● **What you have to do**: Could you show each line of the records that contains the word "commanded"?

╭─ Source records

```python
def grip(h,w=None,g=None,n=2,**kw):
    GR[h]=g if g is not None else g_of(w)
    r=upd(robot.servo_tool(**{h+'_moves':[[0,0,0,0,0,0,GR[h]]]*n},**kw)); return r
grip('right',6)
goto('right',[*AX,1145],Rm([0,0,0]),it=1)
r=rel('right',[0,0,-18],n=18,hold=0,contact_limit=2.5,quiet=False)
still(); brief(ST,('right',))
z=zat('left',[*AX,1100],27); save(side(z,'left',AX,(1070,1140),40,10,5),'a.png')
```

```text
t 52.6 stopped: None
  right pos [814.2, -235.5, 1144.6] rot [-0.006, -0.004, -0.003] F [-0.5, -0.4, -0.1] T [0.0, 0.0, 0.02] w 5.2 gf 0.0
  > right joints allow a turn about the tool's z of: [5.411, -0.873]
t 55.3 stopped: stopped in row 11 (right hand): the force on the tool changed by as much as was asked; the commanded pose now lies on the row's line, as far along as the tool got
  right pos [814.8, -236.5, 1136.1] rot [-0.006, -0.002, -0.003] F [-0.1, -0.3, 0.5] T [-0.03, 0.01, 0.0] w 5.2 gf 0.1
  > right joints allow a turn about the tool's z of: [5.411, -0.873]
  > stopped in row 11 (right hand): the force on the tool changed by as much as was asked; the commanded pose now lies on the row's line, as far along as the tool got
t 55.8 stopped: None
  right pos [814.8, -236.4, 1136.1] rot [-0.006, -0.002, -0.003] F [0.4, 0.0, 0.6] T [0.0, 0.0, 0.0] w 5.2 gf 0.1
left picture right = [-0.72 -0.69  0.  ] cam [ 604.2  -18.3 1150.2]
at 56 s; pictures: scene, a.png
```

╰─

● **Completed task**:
t 55.3 stopped: stopped in row 11 (right hand): the force on the tool changed by as much as was asked; the commanded pose now lies on the row's line, as far along as the tool got
  > stopped in row 11 (right hand): the force on the tool changed by as much as was asked; the commanded pose now lies on the row's line, as far along as the tool got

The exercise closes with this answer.